Not to be dramatic, but this is basically textbook sell-pressure territory: lots of newly unlocked inventory + exchange deposits + a token that’s already bleeding value = a recipe for further downside.

Binance, politics, and why the whole thing feels messy

This token drama isn’t happening in a vacuum. Binance—the exchange that received the transfers—has been under increasing scrutiny from U.S. authorities over allegations involving sanction evasion and other compliance lapses. That backdrop makes any big token movement to Binance feel more newsworthy and politically charged than your average Friday afternoon transfer.

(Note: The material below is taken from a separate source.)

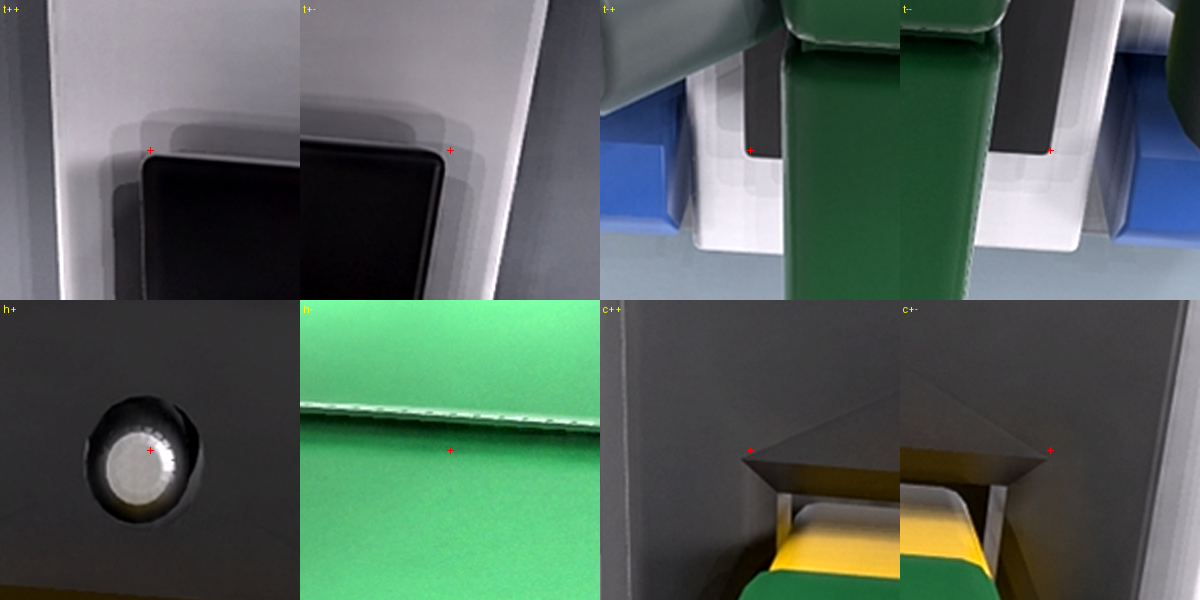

Lawmakers and investigators have been asking questions about whether certain flows slipped past controls, and there have been inquiries tied to accounts and transfers connected to sanctioned parties. Binance has pushed back hard against some reporting, denying wrongdoing and pursuing legal action in some cases. The company also points to past remediation steps, including a large settlement and overhauls of compliance practices.

On the political side, the token’s origin as a brand-tied project only amplifies the noise. When a meme token is tied to a high-profile family or public figure, every move invites more scrutiny and more headlines, which in turn rattles ordinary holders.

Retail investors have borne much of the pain. The TRUMP token price collapsed from its early peak to pennies on the dollar, wiping out the value for many small wallets while insiders reportedly captured outsized gains. That asymmetry—insiders extracting liquidity while retail holders absorb the losses—has been a recurring complaint in these situations.

Bottom line: large insider unlocks plus transfer activity into exchange accounts are classic triggers for more selling, especially when the price already has little buffer. Toss in regulatory and political fireworks around the exchange that’s receiving the coins, and you’ve got a very noisy, very fragile market. If you’re holding memecoins like this one, brace for volatility and remember: things can get weird fast.